Alternatively, we could make it immutable with Ruby's attr_reader:

class ImmutableDog < ValidatedObject::Base
  attr_reader :name, :birthday

  validates :name, presence: true
  validates :birthday, type: Date, allow_nil: true
end

And again, that ImmutableDog consists of one line of plain Ruby and two lines of standard Rails validations.

attr_reader followed by validates is such a common pattern that there's a DSL which wraps them up into one call: validates_attr.

Here's the immutable version of Dog re-written with the new, simplified DSL:

class ImmutableDog < ValidatedObject::Base
  validates_attr :name, presence: true
  validates_attr :birthday, type: Date, allow_nil: true 
end

About that type: check

The included TypeValidator is what enables type: Date, above. All classes can be checked, as well as a pseudo-class Boolean. E.g.:

#...
validates :premium_membership, type: Boolean
#...

Instantiating and automatically validating

# This Dog instance validates itself at the end of instantiation.
spot = Dog.new(name: 'Spot')
# We can also explicitly test for validity because all of
# ActiveModel::Validations is available.
spot.valid?  # => true

spot.birthday = Date.new(2015, 1, 23)
spot.valid?  # => true

Good error messages

Any of the standard Validations methods can be used to test an instance, plus the custom check_validations! convenience method:

spot.birthday = '2015-01-23'
spot.valid?  # => false
spot.check_validations!  # => ArgumentError: Birthday is a String, not a Date

Note the clear, explicit error message. These are great when reading a log file following a data import. It describes all the invalid conditions. Let's test it by making another attribute invalid:

spot.name = nil
spot.check_validations!  # => ArgumentError: Name can't be blank; Birthday is a String, not a Date

Use in parsing data

I often use a validated object in a loop to import data, e.g.:

# Import a CSV file of dogs
dogs = []
csv.next_row do |row|
  begin
    dogs << Dog.new(name: row.name)
  rescue ArgumentError => e
    logger.warn(e)
  end
end

The result is that dogs is an array of guaranteed valid Dog objects. And the error log lists unparseable rows with good info for tracking down problems in the data.

Use in code generation

My Schema.org structured data gem uses ValidatedObjects to recursively create well formed HTML / JSON-LD.

Installation

Add this line to your application's Gemfile:

gem 'validated_object'

And then execute:

$ bundle

Or install it yourself as:

$ gem install validated_object

Development

(TODO: Verify these instructions.) After checking out the repo, run bin/setup to install dependencies. Then, run rake spec to run the tests. You can also run bin/console for an interactive prompt that will allow you to experiment.

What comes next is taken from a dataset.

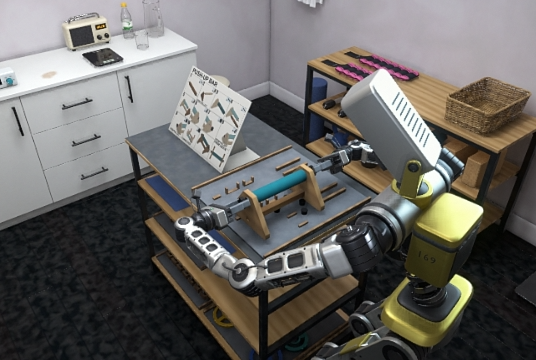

To install this gem onto your local machine, run bundle exec rake install. To release a new version, update the version number in version.rb, and then run bundle exec rake release, which will create a git tag for the version, push git commits and tags, and push the .gem file to rubygems.org.

Contributing

Bug reports and pull requests are welcome on GitHub.

License

The gem is available as open source under the terms of the MIT License.